Clearly, a top producer and uses PIC stock with genetics from the US.
However, the top Australian herds are certainly improving and closing the gap quickly.
The average of all Australian participants and the top three Australian herds are shown in Table 2.
The performance of the ‘top’ herds is a benchmark for all producers to strive for or exceed and at the meeting we heard from a number who are weaning 12 per litter, suggesting they might beat our top Aussie herd, which is weaning more than 26 pigs/mated female /year. The difference in COP between the average and top three herds for pigs weaned/sow/year (everything else being equal) equates to 8 cents/kg. The difference between the average and the best herd equates to 12 cents/kg. Our target for pigs/weaned/sow/year has been 26, which can be achieved with just above 11 weaned/litter. We’ve moved the target for number weaned to 12/litter, which would take pigs weaned/sow/year closer to 28. Based on the latest results, it seems we have the genetics and capability in the industry to approach this and might even exceed the target, with some assistance from our very good researchers.
Trends for reproduction have been increasing for the past six years following a period (years) where there was little progress.
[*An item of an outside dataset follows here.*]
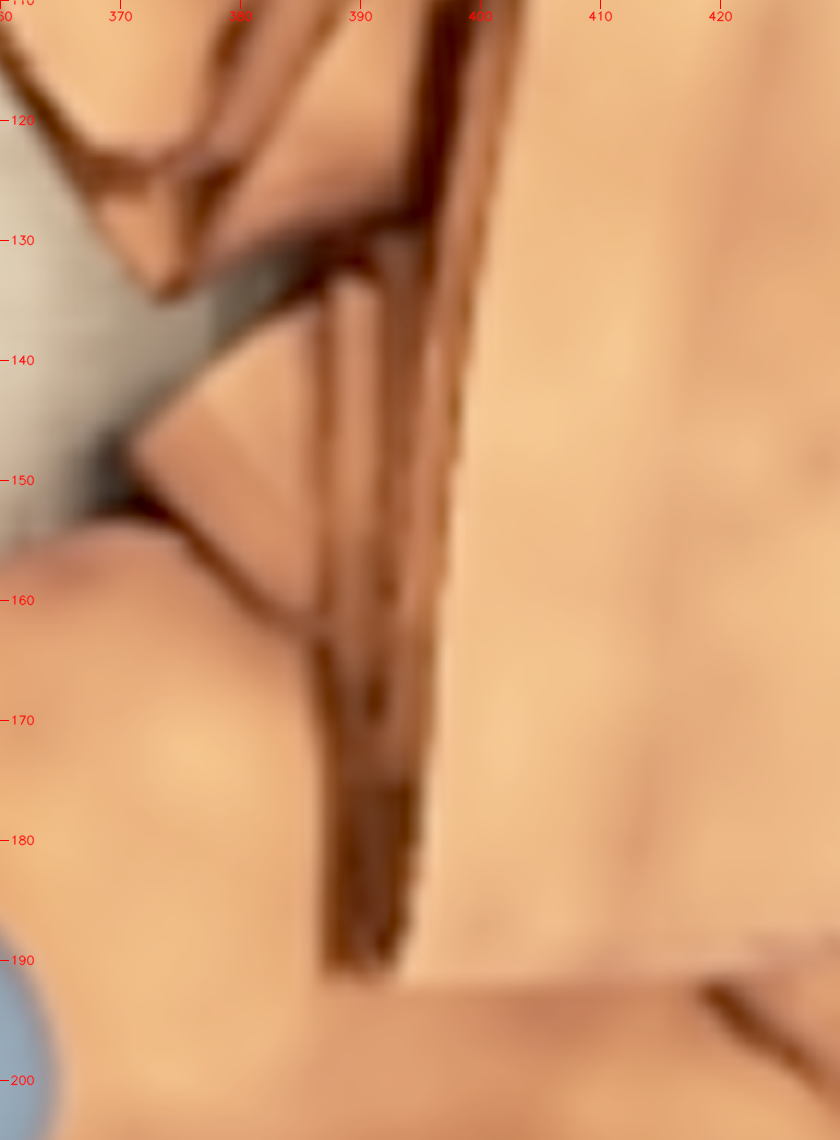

I will go into more detail on some of the drivers of reproductive performance within the group once we see where we stand globally in 2016-2017. The global results will be available in late December, but we are likely to continue to be disadvantaged somewhat by higher grain and feed costs than our competitors, but this is an ever changing number and very dependent on where you farm.
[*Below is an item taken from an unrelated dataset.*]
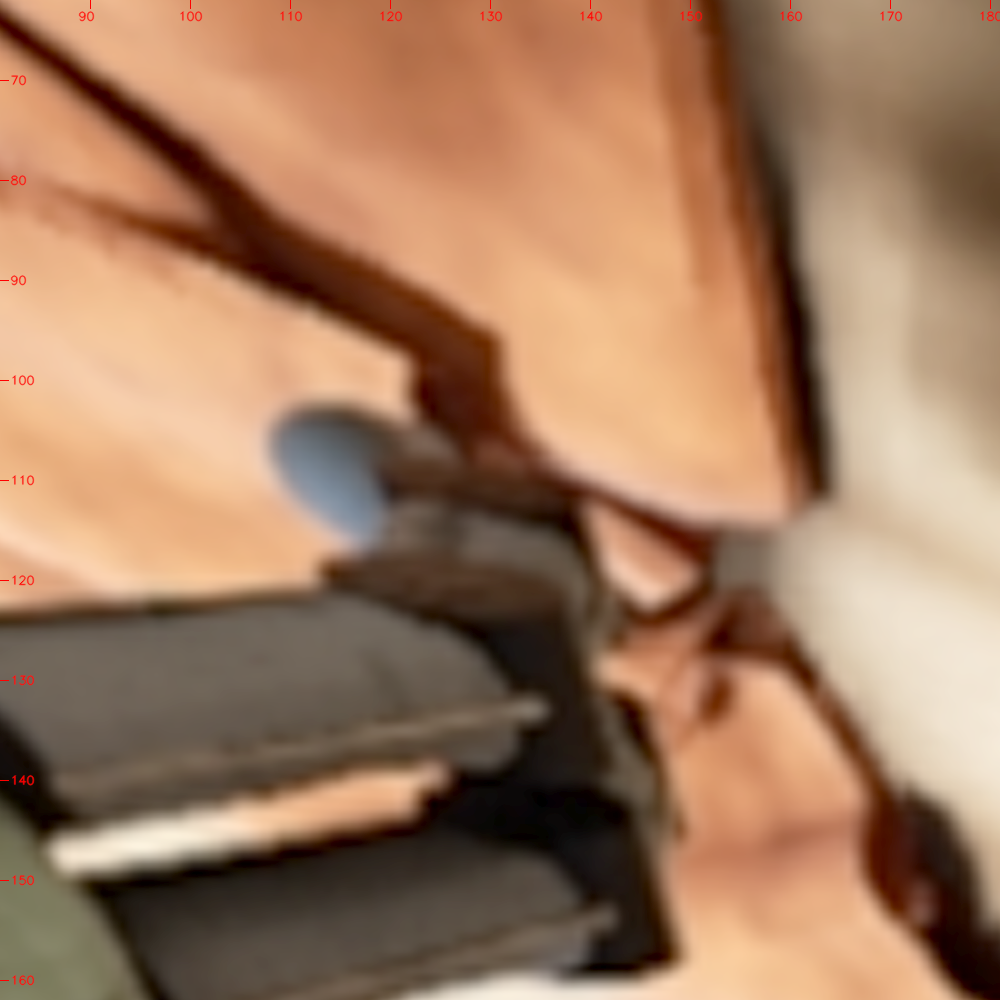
It was obvious at our benchmarking meeting that participants had been affected by the decline in pig prices during 2017. How much they’ve been affected depended largely on feed costs and how much average price declined for individual producers.
At the time of the meeting, Queensland producers were affected most and very adversely by pig price moving considerably south and feed cost markedly north.
The prices published by APL (‘Eyes and Ears’, October 20) suggest Queensland prices have moved up by as much as 10 cents recently, which, if correct, will help reduce losses, given COP between June and September 2017 in Queensland increased some 30 cents due to higher feed costs.
Otherwise, it appears prices have plateaued, albeit at or below 2012 levels (lowest year in the past six) and no sign yet of a Christmas ‘surge’, last seen recently in October and November in 2012 and 2015.
Reported buyer’s prices do differ across states. For the Eastern states, the variation is only about six cents for carcasses in 65 to 75 kg and 75 to 85 kg ranges. Seller’s prices, on the other hand, vary by 39 cents across the eastern states and the difference between buyer and seller prices differs by some 48 cents across states. So, it’s difficult to say who is getting what or if the reported larger differences between buyer and seller prices, say in SA, reflect state peculiarities (like processor capacity) or a trend in demand, or are simply incorrect. Only producers really know what they are getting and, as I said in last month’s Pork CRC Initiatives column, wholesalers probably have the best feel for supply and demand in the market. You will know things are improving when they begin calling you again.
The difference and change in grain prices is also interesting. Reported prices in ‘Eyes and Ears’ for October 20 show that Northern NSW and Queensland are paying a lot more for grain than southern NSW, Victoria or South Australia. This was clear at the benchmarking meeting, with feed costs ranging from the low $300s/tonne in the South East to $460/tonne in Queensland. The differences are also clearly reflected in the feed wheat and barley prices reported in the October 20 ‘Eyes and Ears’, so a lot of variability in reported prices and feed costs and potentially reasonable margins for those with a lower COP or receiving a higher than average price. It will be interesting to see the trends in grain and pig prices as we go through Christmas and the harvest. I hope the respective trends are in the right direction. Best of luck to you all.